No story was ever replete with more painful interest, than the account of the obstinate struggle which this unhappy youth kept up against physical decay. He never complained, never even would admit that he was ill. Finding his voice fail him in manoeuvring his corps, he would, after the exertion of a review, go and hide his weakness, fainting and sinking, upon some secret sofa. He was terrified lest he should, on the very threshold of the world, be driven back into his solitary splendor. At length, however, on the representation of a physician, whom he never would consult, he was sent to * Schönbrunn.

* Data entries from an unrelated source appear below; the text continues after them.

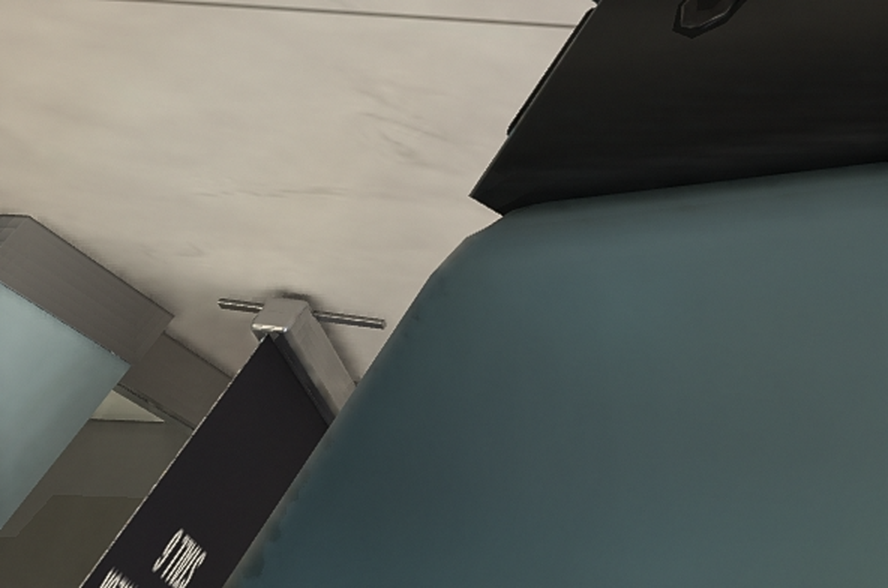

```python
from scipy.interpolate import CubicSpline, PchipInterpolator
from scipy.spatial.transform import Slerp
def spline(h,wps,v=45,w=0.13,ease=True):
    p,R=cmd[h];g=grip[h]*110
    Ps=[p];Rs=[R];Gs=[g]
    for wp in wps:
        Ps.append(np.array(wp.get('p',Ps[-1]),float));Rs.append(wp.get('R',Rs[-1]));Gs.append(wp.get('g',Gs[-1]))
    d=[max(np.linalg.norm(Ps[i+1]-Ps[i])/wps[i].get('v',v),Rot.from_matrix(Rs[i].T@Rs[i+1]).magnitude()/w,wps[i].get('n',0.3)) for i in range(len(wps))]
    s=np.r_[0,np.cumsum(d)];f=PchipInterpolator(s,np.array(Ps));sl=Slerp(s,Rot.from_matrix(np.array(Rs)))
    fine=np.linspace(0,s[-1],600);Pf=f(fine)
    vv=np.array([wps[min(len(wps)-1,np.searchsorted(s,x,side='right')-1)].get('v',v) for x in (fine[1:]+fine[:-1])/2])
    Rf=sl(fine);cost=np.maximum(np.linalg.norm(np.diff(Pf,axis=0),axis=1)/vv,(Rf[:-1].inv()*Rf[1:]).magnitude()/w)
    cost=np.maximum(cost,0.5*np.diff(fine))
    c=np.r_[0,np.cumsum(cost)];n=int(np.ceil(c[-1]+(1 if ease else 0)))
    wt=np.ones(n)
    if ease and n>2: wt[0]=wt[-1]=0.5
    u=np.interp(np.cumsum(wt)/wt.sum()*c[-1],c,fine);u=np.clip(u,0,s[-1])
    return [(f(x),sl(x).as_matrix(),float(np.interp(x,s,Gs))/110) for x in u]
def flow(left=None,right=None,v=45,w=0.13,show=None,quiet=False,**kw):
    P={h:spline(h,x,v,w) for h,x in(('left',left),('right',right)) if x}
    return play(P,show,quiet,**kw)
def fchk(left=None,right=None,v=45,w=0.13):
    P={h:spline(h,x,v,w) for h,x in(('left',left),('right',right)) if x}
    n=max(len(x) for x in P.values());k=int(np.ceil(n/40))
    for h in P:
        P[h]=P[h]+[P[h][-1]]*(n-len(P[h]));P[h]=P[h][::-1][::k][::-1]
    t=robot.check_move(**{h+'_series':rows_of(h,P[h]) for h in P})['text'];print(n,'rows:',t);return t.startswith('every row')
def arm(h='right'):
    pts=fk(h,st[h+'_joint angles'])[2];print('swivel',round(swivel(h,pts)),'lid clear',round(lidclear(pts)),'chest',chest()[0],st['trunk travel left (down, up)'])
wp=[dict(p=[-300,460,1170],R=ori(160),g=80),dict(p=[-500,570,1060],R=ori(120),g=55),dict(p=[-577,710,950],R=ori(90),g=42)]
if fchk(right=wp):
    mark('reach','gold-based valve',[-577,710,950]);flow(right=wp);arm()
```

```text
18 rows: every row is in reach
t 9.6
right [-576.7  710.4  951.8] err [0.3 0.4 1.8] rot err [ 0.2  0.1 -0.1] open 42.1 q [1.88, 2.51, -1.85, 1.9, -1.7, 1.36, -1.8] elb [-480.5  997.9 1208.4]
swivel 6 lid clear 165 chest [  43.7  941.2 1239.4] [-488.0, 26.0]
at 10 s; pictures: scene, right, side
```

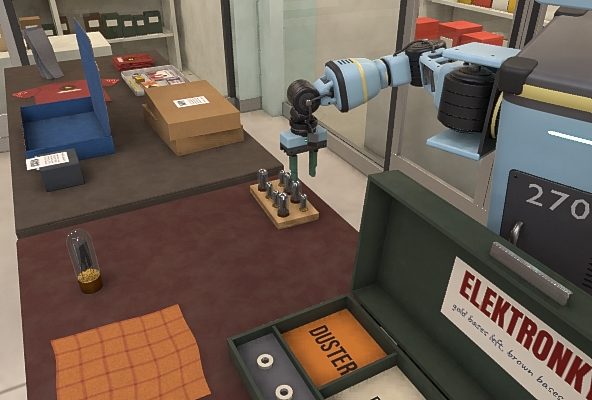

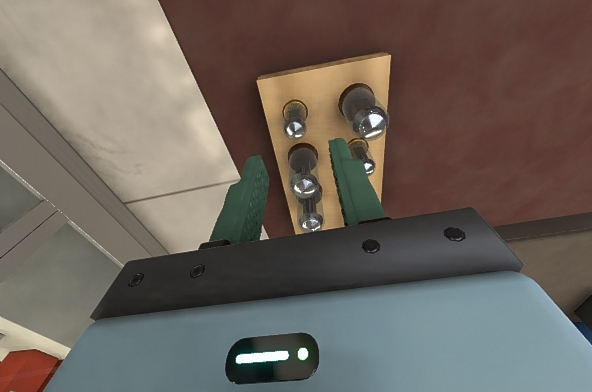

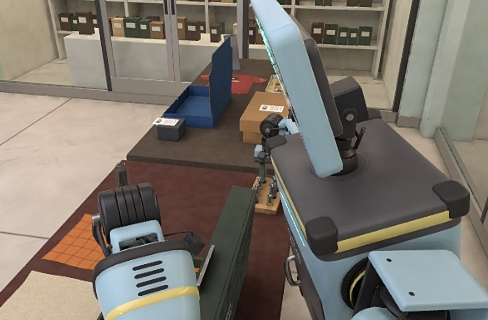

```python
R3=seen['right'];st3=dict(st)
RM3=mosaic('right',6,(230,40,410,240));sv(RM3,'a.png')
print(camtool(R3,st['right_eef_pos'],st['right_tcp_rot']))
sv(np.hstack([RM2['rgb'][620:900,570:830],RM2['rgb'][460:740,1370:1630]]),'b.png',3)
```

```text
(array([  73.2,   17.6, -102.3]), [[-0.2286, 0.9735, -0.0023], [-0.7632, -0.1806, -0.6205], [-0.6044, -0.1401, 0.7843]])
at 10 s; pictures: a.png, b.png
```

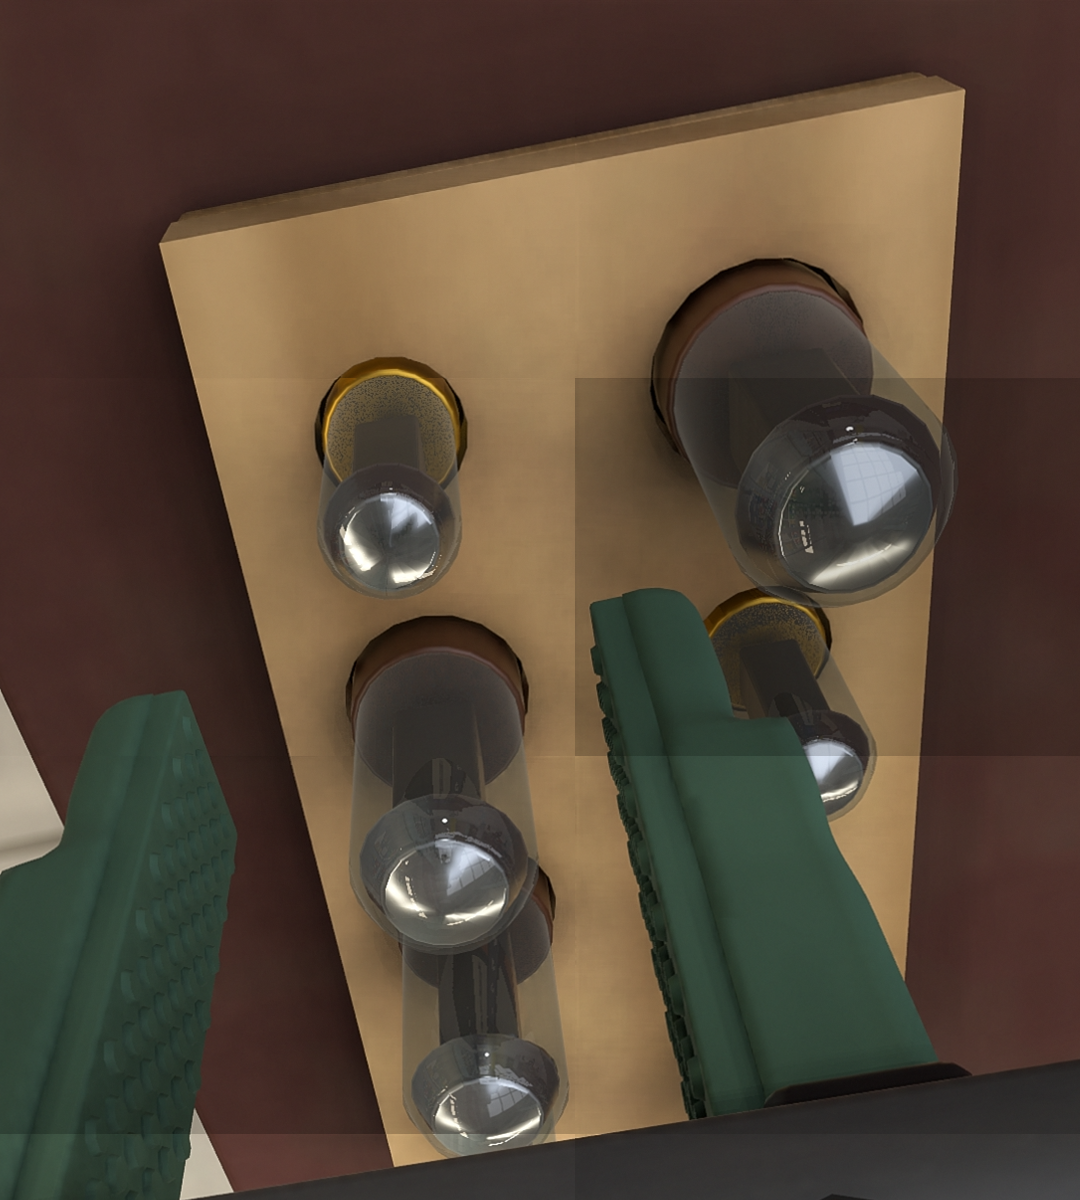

The air and quiet of Schönbrunn were extremely beneficial: he began again to sleep and to eat. The first return of vigor was the signal for exertion. He commenced hunting, as the next best thing to war, in all weathers, and with a recklessness that, joined to similar exposure in visiting neighboring military stations, soon reëstablished his malady. Phthisis assumed all its power; he gradually sank; and, after dreadful suffering, and all the rallying and resistance which a strong will can sometimes effect against disease, he fell a victim to it, on the twenty-second of July, 1832, at Schönbrunn, on the same bed, in the same apartment, that his father had occupied as the conqueror of Vienna.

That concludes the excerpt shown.